CAUTIONARY STATEMENT ABOUT FORWARD-LOOKING STATEMENTS

This communication contains “forward-looking statements” within the meaning of U.S. Private Securities Litigation Reform Act of 1995. When used in this communication, the words “will,” “could,” “believe,” “anticipate,” “intend,” “estimate,” “expect,” “project,” “forecast,” “may,” “objective,” “plan” and similar expressions are intended to identify forward-looking statements, although not all forward-looking statements contain such identifying words. All statements, other than statements of historical fact included in this communication, are forward-looking statements, including, but not limited to, statements regarding the Company’s plans to issue the New Notes and the intended use of the net proceeds therefrom, and the pending Acquisition. These forward-looking statements are based on our current expectations and assumptions about future events and are based on currently available information as to the outcome and timing of future events.

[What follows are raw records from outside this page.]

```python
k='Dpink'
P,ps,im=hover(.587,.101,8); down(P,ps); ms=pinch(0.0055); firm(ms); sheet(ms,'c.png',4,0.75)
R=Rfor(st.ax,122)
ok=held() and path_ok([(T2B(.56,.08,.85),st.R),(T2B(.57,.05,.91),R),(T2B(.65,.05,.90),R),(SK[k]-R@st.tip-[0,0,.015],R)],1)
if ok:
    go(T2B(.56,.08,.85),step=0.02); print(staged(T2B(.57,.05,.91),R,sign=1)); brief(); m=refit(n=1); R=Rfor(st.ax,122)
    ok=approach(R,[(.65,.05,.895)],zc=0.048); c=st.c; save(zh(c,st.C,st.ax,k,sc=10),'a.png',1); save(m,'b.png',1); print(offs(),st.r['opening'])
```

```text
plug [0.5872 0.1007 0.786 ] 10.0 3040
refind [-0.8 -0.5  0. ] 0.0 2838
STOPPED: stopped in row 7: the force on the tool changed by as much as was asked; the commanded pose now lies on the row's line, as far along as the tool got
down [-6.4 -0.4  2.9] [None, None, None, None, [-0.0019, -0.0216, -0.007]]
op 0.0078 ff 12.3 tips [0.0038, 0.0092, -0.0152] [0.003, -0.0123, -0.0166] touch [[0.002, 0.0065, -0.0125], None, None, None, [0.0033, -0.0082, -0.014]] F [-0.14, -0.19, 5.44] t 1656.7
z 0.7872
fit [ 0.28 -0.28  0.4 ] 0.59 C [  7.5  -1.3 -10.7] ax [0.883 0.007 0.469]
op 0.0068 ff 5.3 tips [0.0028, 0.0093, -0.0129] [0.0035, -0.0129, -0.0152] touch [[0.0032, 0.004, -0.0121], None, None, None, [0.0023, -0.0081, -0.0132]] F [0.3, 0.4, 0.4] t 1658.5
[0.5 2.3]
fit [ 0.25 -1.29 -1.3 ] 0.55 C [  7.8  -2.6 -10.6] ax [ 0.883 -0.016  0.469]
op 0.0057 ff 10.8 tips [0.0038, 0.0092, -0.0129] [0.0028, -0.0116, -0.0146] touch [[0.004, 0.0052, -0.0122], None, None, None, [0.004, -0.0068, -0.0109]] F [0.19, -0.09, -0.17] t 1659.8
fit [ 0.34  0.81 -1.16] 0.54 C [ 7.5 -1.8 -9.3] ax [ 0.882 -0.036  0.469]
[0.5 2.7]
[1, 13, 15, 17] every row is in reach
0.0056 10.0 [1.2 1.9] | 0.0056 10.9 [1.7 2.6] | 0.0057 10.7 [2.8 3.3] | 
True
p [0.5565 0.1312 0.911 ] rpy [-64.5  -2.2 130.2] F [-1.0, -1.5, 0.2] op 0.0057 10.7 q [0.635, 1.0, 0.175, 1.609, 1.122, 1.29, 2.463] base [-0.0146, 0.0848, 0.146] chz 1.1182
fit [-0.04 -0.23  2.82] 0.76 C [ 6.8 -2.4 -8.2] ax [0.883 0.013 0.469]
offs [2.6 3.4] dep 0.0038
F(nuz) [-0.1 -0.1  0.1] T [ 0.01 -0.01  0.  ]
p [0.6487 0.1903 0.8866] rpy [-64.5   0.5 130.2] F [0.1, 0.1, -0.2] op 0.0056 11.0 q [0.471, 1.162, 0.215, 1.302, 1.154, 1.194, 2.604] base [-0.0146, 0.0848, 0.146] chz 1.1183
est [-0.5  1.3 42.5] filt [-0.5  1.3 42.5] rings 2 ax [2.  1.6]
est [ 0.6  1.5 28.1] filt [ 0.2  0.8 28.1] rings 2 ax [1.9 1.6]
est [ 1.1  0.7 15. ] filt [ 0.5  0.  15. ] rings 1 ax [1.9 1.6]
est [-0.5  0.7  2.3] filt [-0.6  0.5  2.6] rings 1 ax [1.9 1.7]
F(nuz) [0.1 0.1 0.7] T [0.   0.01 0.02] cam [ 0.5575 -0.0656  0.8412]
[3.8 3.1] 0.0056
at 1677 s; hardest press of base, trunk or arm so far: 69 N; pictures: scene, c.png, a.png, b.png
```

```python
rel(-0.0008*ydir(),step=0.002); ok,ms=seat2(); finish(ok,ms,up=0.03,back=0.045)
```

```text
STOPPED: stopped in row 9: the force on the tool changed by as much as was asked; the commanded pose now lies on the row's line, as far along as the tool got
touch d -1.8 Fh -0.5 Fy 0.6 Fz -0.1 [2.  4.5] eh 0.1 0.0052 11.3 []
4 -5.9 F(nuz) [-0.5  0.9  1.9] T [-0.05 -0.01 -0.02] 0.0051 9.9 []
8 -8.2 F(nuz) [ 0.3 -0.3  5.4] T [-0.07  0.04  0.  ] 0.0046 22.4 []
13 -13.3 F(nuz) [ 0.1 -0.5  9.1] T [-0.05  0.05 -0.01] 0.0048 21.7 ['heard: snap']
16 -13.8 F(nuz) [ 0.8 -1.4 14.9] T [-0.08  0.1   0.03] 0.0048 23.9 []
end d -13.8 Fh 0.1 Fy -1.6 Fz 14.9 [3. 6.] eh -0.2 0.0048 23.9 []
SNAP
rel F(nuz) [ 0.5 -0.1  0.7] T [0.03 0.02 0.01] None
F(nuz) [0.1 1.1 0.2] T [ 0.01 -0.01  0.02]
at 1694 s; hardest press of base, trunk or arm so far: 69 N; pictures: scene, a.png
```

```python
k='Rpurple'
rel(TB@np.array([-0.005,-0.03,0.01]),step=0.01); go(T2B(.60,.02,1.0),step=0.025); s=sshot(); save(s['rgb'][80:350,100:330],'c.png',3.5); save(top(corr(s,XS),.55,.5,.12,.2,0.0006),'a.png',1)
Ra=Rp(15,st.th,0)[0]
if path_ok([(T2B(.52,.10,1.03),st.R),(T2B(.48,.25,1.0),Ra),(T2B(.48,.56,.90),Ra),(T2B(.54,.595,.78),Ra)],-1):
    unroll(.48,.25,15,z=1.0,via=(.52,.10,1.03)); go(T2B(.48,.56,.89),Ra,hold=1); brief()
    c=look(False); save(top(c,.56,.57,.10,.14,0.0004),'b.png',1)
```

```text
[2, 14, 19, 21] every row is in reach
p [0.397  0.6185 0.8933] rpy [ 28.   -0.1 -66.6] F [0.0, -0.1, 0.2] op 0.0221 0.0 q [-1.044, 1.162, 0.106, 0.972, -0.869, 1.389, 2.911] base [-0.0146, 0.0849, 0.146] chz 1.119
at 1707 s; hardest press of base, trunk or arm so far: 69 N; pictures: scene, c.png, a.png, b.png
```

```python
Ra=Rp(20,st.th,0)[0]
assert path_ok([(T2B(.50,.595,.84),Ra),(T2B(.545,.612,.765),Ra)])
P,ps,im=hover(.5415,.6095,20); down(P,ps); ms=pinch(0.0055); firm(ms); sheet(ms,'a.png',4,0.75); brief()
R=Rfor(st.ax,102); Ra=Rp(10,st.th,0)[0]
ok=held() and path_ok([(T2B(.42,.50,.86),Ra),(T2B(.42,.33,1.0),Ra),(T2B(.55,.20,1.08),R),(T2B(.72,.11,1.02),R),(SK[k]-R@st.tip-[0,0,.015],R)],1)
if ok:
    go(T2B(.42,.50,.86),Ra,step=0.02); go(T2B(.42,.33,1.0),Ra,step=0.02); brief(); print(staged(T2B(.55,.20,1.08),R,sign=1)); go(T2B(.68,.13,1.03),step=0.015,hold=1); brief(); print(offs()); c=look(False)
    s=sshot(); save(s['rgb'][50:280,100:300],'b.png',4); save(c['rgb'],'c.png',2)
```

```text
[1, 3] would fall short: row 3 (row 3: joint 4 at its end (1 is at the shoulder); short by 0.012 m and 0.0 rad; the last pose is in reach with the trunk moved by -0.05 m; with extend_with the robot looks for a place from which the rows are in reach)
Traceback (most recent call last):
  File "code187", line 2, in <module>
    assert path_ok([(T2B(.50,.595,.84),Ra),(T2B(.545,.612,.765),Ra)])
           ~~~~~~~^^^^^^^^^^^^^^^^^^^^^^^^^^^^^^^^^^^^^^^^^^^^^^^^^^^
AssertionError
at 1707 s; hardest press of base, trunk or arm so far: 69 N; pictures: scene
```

We caution you that these forward-looking statements are subject to numerous risks and uncertainties, most of which are difficult to predict and many of which are beyond our control. These risks include, but are not limited to, our ability to consummate the Acquisition on the terms currently contemplated, the anticipated future performance of the combined company, risks and uncertainties related to economic, market or business conditions, satisfaction of customary closing conditions related to the Offering, and the other risks discussed in “Risk Factors” in our Annual Report on Form 10-K for the year ended December 31, 2022 filed with the U.S. Securities and Exchange Commission (the “SEC”), our Quarterly Reports on Forms 10-Q filed with the SEC and our other filings with the SEC, all of which can be accessed at the SEC’s website at www.sec.gov .

Should one or more of the risks or uncertainties described herein occur, or should underlying assumptions prove incorrect, our actual results and plans could differ materially from those expressed in any forward-looking statements. All forward-looking statements, expressed or implied, included in this communication are expressly qualified in their entirety by this cautionary statement. This cautionary statement should also be considered in connection with any subsequent written or oral forward-looking statements that we or persons acting on our behalf may issue. Except as otherwise required by applicable law, we disclaim any duty to update any forward-looking statements, all of which are expressly qualified by the statements in this section, to reflect events or circumstances after the date of this communication.